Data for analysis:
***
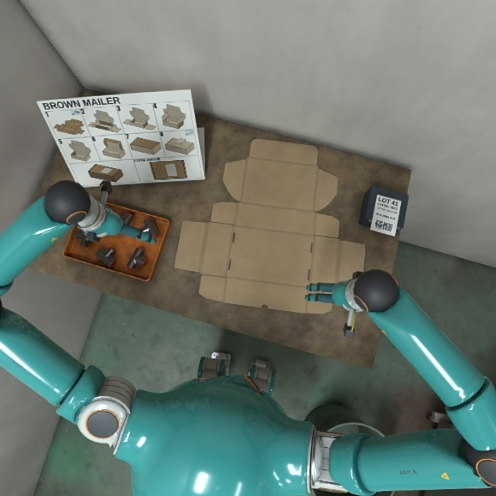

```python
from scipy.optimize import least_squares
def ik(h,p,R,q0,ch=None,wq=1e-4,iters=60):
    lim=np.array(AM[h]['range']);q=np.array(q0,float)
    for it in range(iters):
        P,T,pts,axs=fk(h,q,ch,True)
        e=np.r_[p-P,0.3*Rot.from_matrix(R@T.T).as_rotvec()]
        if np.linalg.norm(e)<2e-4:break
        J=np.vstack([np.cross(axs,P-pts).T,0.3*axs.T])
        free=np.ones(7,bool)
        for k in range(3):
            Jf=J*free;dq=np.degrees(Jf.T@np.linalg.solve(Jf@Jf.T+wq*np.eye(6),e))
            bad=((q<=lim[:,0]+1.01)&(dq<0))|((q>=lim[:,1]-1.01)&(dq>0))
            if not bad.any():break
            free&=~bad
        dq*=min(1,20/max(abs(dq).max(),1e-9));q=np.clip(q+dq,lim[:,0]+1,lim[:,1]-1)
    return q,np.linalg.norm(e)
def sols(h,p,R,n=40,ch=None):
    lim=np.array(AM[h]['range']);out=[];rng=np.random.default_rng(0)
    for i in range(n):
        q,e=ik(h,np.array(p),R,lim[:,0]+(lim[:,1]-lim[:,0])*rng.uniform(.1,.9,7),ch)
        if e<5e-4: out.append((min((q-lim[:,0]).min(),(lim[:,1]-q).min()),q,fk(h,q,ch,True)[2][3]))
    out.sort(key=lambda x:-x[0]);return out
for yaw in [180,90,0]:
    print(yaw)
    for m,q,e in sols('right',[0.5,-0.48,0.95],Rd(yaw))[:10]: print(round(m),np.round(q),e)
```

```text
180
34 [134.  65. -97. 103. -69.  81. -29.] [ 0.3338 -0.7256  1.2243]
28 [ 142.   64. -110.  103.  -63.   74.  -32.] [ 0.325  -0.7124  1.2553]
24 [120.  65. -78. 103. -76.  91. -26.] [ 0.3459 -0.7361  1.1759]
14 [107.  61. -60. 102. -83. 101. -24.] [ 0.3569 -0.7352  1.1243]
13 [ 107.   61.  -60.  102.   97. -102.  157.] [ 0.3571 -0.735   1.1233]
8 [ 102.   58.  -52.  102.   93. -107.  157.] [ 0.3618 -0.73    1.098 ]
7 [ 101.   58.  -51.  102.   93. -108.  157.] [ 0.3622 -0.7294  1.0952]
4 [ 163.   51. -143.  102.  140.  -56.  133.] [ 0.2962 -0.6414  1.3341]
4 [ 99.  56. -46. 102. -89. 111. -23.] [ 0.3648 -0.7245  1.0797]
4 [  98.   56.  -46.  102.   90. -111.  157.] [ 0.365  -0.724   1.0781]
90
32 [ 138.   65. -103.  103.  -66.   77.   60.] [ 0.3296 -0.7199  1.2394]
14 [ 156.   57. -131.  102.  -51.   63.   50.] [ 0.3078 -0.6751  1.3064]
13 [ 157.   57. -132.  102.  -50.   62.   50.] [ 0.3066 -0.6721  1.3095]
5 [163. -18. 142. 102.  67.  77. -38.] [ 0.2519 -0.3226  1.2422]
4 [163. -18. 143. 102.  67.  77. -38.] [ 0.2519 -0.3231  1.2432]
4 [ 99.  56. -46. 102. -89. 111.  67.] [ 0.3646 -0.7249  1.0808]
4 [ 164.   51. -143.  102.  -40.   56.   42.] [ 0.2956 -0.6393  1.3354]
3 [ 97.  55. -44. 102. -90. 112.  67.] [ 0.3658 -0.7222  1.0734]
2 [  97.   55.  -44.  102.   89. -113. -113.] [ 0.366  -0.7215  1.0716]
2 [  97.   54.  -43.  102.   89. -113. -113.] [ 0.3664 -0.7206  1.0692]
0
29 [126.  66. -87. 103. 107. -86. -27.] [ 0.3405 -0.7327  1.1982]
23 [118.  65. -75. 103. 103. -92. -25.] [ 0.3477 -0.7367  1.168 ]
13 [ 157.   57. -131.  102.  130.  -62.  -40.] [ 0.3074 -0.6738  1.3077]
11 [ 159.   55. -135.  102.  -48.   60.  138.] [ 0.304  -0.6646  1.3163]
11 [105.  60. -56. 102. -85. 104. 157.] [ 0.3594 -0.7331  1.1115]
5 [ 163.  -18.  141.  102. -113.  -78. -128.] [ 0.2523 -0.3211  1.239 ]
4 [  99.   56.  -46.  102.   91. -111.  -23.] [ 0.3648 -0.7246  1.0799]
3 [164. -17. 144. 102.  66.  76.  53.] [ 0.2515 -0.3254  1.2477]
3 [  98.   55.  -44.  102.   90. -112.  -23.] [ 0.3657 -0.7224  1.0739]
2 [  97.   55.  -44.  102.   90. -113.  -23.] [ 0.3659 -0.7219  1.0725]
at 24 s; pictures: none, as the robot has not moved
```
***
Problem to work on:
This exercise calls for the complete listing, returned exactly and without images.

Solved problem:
```python
from scipy.optimize import least_squares
def ik(h,p,R,q0,ch=None,wq=1e-4,iters=60):
    lim=np.array(AM[h]['range']);q=np.array(q0,float)
    for it in range(iters):
        P,T,pts,axs=fk(h,q,ch,True)
        e=np.r_[p-P,0.3*Rot.from_matrix(R@T.T).as_rotvec()]
        if np.linalg.norm(e)<2e-4:break
        J=np.vstack([np.cross(axs,P-pts).T,0.3*axs.T])
        free=np.ones(7,bool)
        for k in range(3):
            Jf=J*free;dq=np.degrees(Jf.T@np.linalg.solve(Jf@Jf.T+wq*np.eye(6),e))
            bad=((q<=lim[:,0]+1.01)&(dq<0))|((q>=lim[:,1]-1.01)&(dq>0))
            if not bad.any():break
            free&=~bad
        dq*=min(1,20/max(abs(dq).max(),1e-9));q=np.clip(q+dq,lim[:,0]+1,lim[:,1]-1)
    return q,np.linalg.norm(e)
def sols(h,p,R,n=40,ch=None):
    lim=np.array(AM[h]['range']);out=[];rng=np.random.default_rng(0)
    for i in range(n):
        q,e=ik(h,np.array(p),R,lim[:,0]+(lim[:,1]-lim[:,0])*rng.uniform(.1,.9,7),ch)
        if e<5e-4: out.append((min((q-lim[:,0]).min(),(lim[:,1]-q).min()),q,fk(h,q,ch,True)[2][3]))
    out.sort(key=lambda x:-x[0]);return out
for yaw in [180,90,0]:
    print(yaw)
    for m,q,e in sols('right',[0.5,-0.48,0.95],Rd(yaw))[:10]: print(round(m),np.round(q),e)
```

```text
180
34 [134.  65. -97. 103. -69.  81. -29.] [ 0.3338 -0.7256  1.2243]
28 [ 142.   64. -110.  103.  -63.   74.  -32.] [ 0.325  -0.7124  1.2553]
24 [120.  65. -78. 103. -76.  91. -26.] [ 0.3459 -0.7361  1.1759]
14 [107.  61. -60. 102. -83. 101. -24.] [ 0.3569 -0.7352  1.1243]
13 [ 107.   61.  -60.  102.   97. -102.  157.] [ 0.3571 -0.735   1.1233]
8 [ 102.   58.  -52.  102.   93. -107.  157.] [ 0.3618 -0.73    1.098 ]
7 [ 101.   58.  -51.  102.   93. -108.  157.] [ 0.3622 -0.7294  1.0952]
4 [ 163.   51. -143.  102.  140.  -56.  133.] [ 0.2962 -0.6414  1.3341]
4 [ 99.  56. -46. 102. -89. 111. -23.] [ 0.3648 -0.7245  1.0797]
4 [  98.   56.  -46.  102.   90. -111.  157.] [ 0.365  -0.724   1.0781]
90
32 [ 138.   65. -103.  103.  -66.   77.   60.] [ 0.3296 -0.7199  1.2394]
14 [ 156.   57. -131.  102.  -51.   63.   50.] [ 0.3078 -0.6751  1.3064]
13 [ 157.   57. -132.  102.  -50.   62.   50.] [ 0.3066 -0.6721  1.3095]
5 [163. -18. 142. 102.  67.  77. -38.] [ 0.2519 -0.3226  1.2422]
4 [163. -18. 143. 102.  67.  77. -38.] [ 0.2519 -0.3231  1.2432]
4 [ 99.  56. -46. 102. -89. 111.  67.] [ 0.3646 -0.7249  1.0808]
4 [ 164.   51. -143.  102.  -40.   56.   42.] [ 0.2956 -0.6393  1.3354]
3 [ 97.  55. -44. 102. -90. 112.  67.] [ 0.3658 -0.7222  1.0734]
2 [  97.   55.  -44.  102.   89. -113. -113.] [ 0.366  -0.7215  1.0716]
2 [  97.   54.  -43.  102.   89. -113. -113.] [ 0.3664 -0.7206  1.0692]
0
29 [126.  66. -87. 103. 107. -86. -27.] [ 0.3405 -0.7327  1.1982]
23 [118.  65. -75. 103. 103. -92. -25.] [ 0.3477 -0.7367  1.168 ]
13 [ 157.   57. -131.  102.  130.  -62.  -40.] [ 0.3074 -0.6738  1.3077]
11 [ 159.   55. -135.  102.  -48.   60.  138.] [ 0.304  -0.6646  1.3163]
11 [105.  60. -56. 102. -85. 104. 157.] [ 0.3594 -0.7331  1.1115]
5 [ 163.  -18.  141.  102. -113.  -78. -128.] [ 0.2523 -0.3211  1.239 ]
4 [  99.   56.  -46.  102.   91. -111.  -23.] [ 0.3648 -0.7246  1.0799]
3 [164. -17. 144. 102.  66.  76.  53.] [ 0.2515 -0.3254  1.2477]
3 [  98.   55.  -44.  102.   90. -112.  -23.] [ 0.3657 -0.7224  1.0739]
2 [  97.   55.  -44.  102.   90. -113.  -23.] [ 0.3659 -0.7219  1.0725]
at 24 s; pictures: none, as the robot has not moved
```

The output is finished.